Attempts will be made to declare PHCAs' activities illegal, and to block PHCAs from having access to their client's medical records and from maintaining a bedside presence. PHCAs will be threatened with liability suits. Attempts will be made to assert that PHCAs are actually practicing medicine after all, and therefore their activities must fall under the same constraints as "real doctors." If any of these attempts take root, the PHCA movement will likely die on the vine.
The ultimate outcome will depend on one thing. It will depend on whether patients finally understand what is going on. It will be much more difficult to publicly attack PHCAs than it is to attack retainer practices. It will be, much more blatantly, a naked assault on a patient's right to hire a private, personal consultant on healthcare matters.
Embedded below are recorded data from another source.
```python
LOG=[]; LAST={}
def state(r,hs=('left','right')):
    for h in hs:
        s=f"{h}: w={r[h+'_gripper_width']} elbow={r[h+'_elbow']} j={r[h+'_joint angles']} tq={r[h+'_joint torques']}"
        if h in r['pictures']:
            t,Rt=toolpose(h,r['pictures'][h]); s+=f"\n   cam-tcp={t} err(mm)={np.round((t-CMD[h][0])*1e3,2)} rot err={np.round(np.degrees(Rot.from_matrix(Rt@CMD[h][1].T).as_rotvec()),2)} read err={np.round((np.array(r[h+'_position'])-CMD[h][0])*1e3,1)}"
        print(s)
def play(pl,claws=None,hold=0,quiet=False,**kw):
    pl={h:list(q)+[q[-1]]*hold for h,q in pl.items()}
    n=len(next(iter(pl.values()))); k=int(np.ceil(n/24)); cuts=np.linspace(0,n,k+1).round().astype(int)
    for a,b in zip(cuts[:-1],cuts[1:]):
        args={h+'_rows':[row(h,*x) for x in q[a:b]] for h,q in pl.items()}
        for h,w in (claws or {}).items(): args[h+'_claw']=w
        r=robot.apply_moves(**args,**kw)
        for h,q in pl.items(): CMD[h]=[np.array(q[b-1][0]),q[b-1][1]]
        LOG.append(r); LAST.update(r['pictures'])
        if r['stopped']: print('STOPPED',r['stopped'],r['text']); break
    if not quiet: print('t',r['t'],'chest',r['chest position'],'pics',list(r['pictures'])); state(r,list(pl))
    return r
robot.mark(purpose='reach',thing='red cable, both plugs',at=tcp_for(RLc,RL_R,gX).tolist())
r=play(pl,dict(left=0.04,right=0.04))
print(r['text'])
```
The whole point of creating this new profession, of course, is to move the doctor-patient relationship - rather, the PHCA-client relationship - to a new realm, outside of the current stifling system, there to allow that relationship to flourish again, unencumbered by all the things designed to encumber it where it resides today. When all the great powers argue that such a thing is bad, at the very least they will be finally tipping their hand, and revealing who they really are.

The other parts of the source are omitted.